Chicago's full jail shows court reform needed

A 17-year-old picked up by suburban police is charged with attempted residential burglary. A week later, the same policemen arrest the same youth, who is charged with another burglary.

He was one of scores being released each day from the Cook County Jail, without bail, due to a US court order limiting jail overcrowding.

This problem has underscored the need for changes in what is considered to be the nation's largest unified court system.

The jail crisis has coincided with release of the final report of a blue-ribbon commission on needed reforms to prevent corruption, some of which are also aimed at reducing the county court system's backlog.

In the past year or two, jail stays have tripled to an average of about 140 days, says director Spencer Leak, due partly to increased arrests and changes in laws that increase court delays. Judges report an increase in court cases too far above recommended judicial workloads, and police say the jail releases are contributing to an increase in Chicago gang violence this year.

``When you're arresting the same people two or three times, you are just doing your work two or three times,'' says Chicago Police Superintendant LeRoy Martin. Increased gang arrests, he says, have contributed to the pressure on the jail. ``I need somewhere to separate these people from society.''

Mr. Leak and others want the jail stays shortened by increasing the number of courts and the screening of narcotics cases before trial.

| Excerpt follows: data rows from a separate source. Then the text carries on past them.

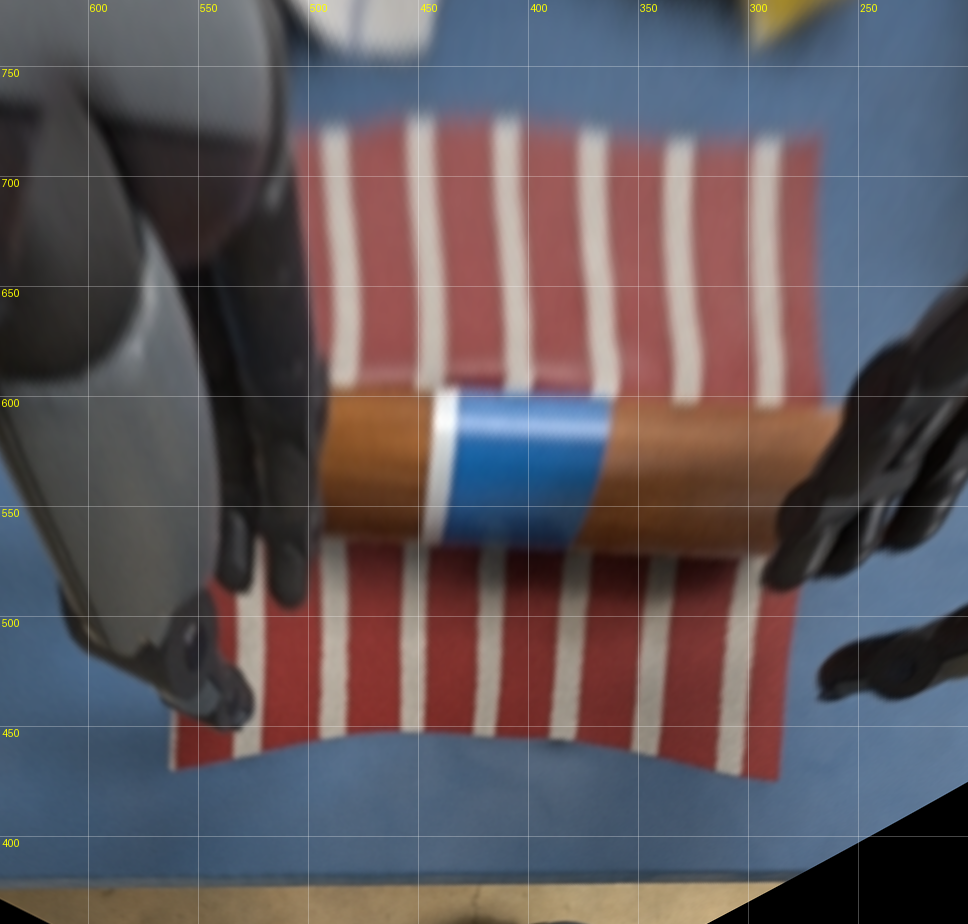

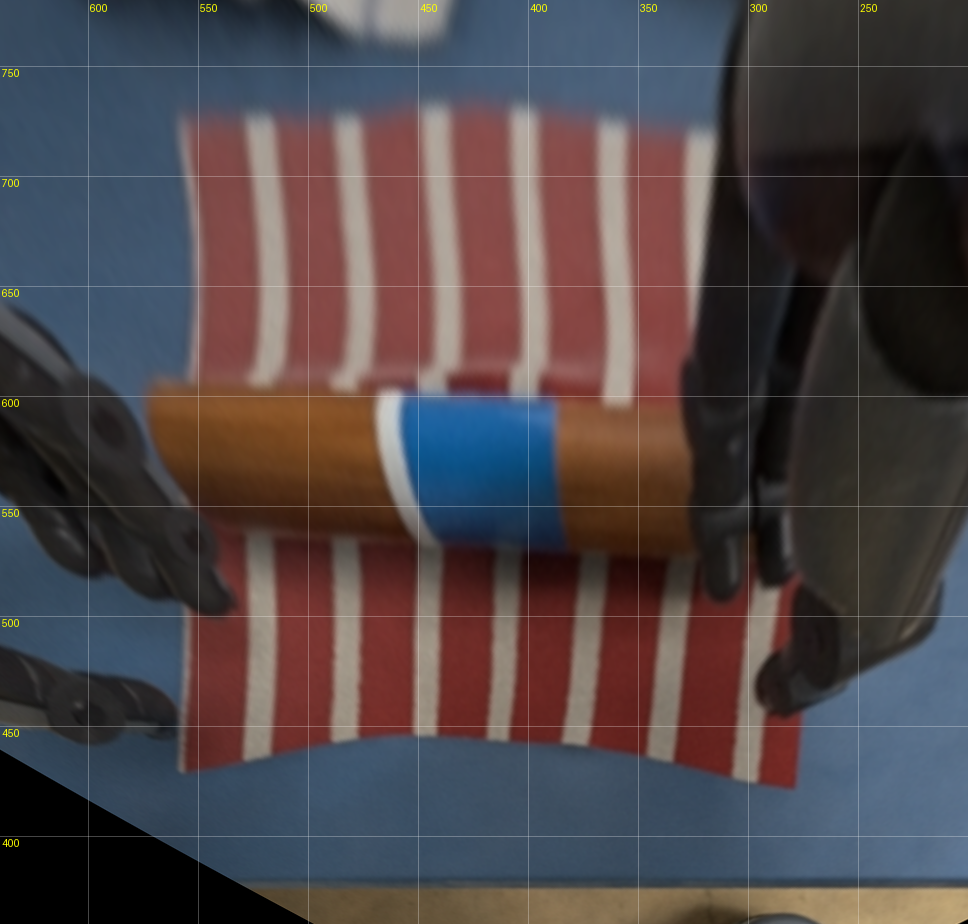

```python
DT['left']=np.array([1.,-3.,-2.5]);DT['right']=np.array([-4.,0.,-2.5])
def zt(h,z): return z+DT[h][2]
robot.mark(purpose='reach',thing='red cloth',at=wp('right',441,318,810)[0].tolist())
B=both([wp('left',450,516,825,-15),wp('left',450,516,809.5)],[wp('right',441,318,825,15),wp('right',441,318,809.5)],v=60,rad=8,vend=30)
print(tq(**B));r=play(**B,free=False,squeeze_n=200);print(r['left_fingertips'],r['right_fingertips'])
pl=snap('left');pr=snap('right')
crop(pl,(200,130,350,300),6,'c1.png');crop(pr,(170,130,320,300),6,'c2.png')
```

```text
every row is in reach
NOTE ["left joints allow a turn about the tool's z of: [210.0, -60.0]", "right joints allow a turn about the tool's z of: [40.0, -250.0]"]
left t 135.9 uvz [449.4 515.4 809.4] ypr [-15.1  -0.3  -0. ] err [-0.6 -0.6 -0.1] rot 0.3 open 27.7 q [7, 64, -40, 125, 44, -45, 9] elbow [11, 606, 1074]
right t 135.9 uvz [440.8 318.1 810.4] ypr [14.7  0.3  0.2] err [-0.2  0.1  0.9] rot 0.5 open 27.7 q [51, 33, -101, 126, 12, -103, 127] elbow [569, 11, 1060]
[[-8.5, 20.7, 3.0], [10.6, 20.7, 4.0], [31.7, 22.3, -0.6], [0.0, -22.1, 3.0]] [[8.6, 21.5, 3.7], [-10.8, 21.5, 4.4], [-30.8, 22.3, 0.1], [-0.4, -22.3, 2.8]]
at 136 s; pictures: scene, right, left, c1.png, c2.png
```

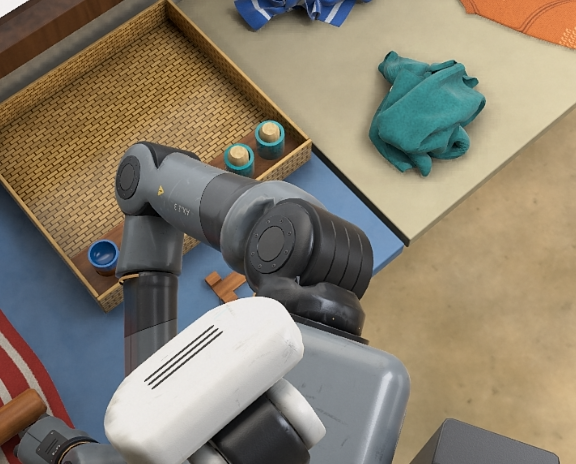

Proposals also include more funds for probation programs and improvements in the bail system to monitor potentially dangerous inmates.

For example, a new $60 million jail building with 750 beds has been proposed, along with short-term measures such as the use of electronic monitoring bracelets on released prisoners, small, temporary jails near the current structure, and the use of private facilities to house prisoners in work-release programs.

But Michael Mahoney, executive director of the John Howard Association, a prison reform group, warns that ``if we had 750 more beds today, we could stop the release program for two weeks and then would have to reinstitute it again. Longer-term changes are needed.''

In the past, Mr. Mahoney says, local officials failed to make such changes despite a long-standing federal court order that restricts overcrowding at the Cook County Jail.

Some of the anti-corruption reforms proposed by the blue-ribbon panel relate to reducing court backlog, though they are mainly a response to Operation Greylord.

That federal probe led to the conviction of 41 lawyers, 11 judges, and 21 court-related staff, according to the commission, which has recommended about 200 reforms across four years, only about 70 of which have been adopted so far. Recommendations include a call for an ongoing, active presence in courts here by state and county investigators, and ``merit selection'' of judges, rather than judicial elections, to take politics out of the courts. Opponents have criticized ``merit selection'' for reducing public input into judicial selections.